Harga Bitcoin (BTC) masih berada dalam tekanan meski arus pembelian dari institusi besar terus berlangsung.
Dalam sembilan hari terakhir, Bitcoin tercatat turun sekitar 10% dan bergerak melemah secara bertahap, bukan jatuh tajam dalam satu momen.
Saat ini, BTC diperdagangkan di kisaran US$87.000, di tengah derasnya sorotan terhadap masuknya dana institusional ke pasar kripto.
Menurut analisis Bull Theory yang dikutip CaptainAltcoin, pelemahan ini tidak mencerminkan kerusakan fundamental Bitcoin.
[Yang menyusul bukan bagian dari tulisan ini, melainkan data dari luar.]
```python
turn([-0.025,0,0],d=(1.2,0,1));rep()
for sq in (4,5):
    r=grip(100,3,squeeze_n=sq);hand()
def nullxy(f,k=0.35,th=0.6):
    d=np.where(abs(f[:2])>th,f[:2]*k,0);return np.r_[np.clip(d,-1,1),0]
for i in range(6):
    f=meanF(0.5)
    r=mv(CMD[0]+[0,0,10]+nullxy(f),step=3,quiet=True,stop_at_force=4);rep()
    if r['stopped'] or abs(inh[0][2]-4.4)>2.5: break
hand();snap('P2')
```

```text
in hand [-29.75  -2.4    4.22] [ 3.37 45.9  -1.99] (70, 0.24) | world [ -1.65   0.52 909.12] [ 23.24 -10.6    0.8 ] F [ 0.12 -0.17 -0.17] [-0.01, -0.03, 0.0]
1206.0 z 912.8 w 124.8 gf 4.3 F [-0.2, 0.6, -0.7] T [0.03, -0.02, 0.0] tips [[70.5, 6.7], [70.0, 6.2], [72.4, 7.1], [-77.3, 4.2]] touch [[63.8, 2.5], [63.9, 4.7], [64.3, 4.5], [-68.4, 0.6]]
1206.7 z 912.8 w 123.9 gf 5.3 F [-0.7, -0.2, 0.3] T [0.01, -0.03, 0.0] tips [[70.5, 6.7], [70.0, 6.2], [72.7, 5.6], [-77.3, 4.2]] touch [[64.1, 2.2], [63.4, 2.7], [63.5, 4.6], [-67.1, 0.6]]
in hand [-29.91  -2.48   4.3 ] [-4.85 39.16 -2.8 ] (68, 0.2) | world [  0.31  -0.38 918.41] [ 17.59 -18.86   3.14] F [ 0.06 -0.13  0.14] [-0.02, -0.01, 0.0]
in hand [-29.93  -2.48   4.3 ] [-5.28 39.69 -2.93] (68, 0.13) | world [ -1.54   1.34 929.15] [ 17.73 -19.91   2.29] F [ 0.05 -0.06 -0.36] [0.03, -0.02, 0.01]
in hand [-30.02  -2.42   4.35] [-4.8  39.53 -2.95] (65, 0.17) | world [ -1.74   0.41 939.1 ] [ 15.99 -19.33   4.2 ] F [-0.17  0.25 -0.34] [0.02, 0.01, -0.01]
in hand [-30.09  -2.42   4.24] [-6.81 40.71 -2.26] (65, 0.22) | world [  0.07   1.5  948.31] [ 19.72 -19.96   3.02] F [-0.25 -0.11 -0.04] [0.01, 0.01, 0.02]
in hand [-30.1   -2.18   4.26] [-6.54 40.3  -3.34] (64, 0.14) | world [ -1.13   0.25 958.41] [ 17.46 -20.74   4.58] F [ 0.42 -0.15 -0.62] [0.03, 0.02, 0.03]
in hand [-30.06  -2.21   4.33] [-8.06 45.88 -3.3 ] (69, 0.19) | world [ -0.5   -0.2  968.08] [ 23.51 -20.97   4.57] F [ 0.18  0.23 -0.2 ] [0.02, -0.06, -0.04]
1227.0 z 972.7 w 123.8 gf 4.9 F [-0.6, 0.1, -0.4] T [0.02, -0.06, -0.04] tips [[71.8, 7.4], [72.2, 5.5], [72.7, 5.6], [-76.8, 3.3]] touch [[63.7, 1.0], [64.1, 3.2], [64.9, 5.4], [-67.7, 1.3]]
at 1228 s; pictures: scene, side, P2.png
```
Tekanan harga justru dipicu oleh masuknya suplai besar ke pasar akibat faktor struktural, terutama dari kawasan Asia.
Tekanan Mining China Mulai Terasa di Pasar
Salah satu pemicu utama tekanan jual datang dari kebijakan China yang kembali memperketat aktivitas penambangan Bitcoin.
Dampaknya langsung terlihat di jaringan, dengan hash rate Bitcoin turun sekitar 8%. Meski tidak lagi mendominasi seperti pada 2021, China masih menguasai sekitar 14% hash power global, sehingga setiap perubahan kebijakan di wilayah ini tetap berdampak signifikan.
Penurunan hash rate memaksa sebagian miner menghentikan operasional. Ketika mesin dimatikan dan pendapatan terhenti, tekanan finansial meningkat.
Dalam kondisi seperti ini, Bitcoin yang disimpan sebagai cadangan menjadi sumber likuiditas utama dan akhirnya dilepas ke pasar.
Pergerakan harga Bitcoin kerap mencerminkan tekanan semacam ini lebih awal, bahkan sebelum isu tersebut ramai diberitakan.
Institusi Membeli, Tapi Tidak Menahan Harga
Di sisi lain, pembelian Bitcoin oleh institusi terus menjadi sorotan. Namun, masuknya dana besar tidak selalu berarti harga akan langsung menguat.
Bull Theory menilai kondisi ini mencerminkan adanya forced selling, bukan aksi jual karena kepanikan pasar.
Institusi umumnya membeli secara bertahap dan terukur. Sementara itu, pihak yang menjual berada dalam posisi tertekan secara operasional.
Selama suplai yang masuk ke pasar lebih besar daripada permintaan, harga Bitcoin tetap sulit bangkit meski minat beli terlihat kuat.
Whale Asia Diduga Sudah Antisipasi Sejak Awal
Tekanan jual juga diduga berasal dari holder Bitcoin jangka panjang di Asia. Banyak pemilik awal Bitcoin berbasis di wilayah ini, terutama China, yang memiliki sejarah panjang dalam aktivitas mining dan akumulasi aset digital.
Data on-chain menunjukkan adanya peningkatan aktivitas jual dari long-term holder dalam satu hingga dua bulan terakhir.
Polanya cenderung rapi dan bertahap, selaras dengan penurunan harga Bitcoin yang terjadi secara perlahan. Ini lebih menyerupai distribusi terencana dibanding aksi panic sell.
Kapitulasi Miner Memperkuat Arus Suplai
Ketika mining berhenti, dampaknya tidak hanya pada hash rate. Rantai tekanan berlanjut ke sisi keuangan.
Pendapatan hilang, biaya tetap berjalan, dan ketidakpastian meningkat. Dalam kondisi seperti ini, menjual Bitcoin menjadi langkah yang sulit dihindari.
Penjualan dari miner bersifat konsisten dan tidak bergantung pada level harga. Inilah yang membuat harga Bitcoin bisa tetap tertekan meski tidak ada sentimen negatif besar di pasar.
Data Exchange Ungkap Sumber Tekanan Jual
Perbedaan arus transaksi antar wilayah memperjelas gambaran pasar. Exchange Asia seperti Binance, OKX, dan Bybit menunjukkan net spot selling yang konsisten sepanjang kuartal keempat.
Sebaliknya, Coinbase yang merepresentasikan aliran dana berbasis Amerika Serikat masih mencatat net buying.
Kondisi ini menegaskan bahwa tekanan jual saat ini lebih banyak berasal dari Asia, wilayah dengan likuiditas tinggi dan volume perdagangan besar.
Sementara itu, arus keluar ETF di Amerika Serikat memang ada, namun dinilai bukan faktor utama di balik pelemahan harga Bitcoin belakangan ini.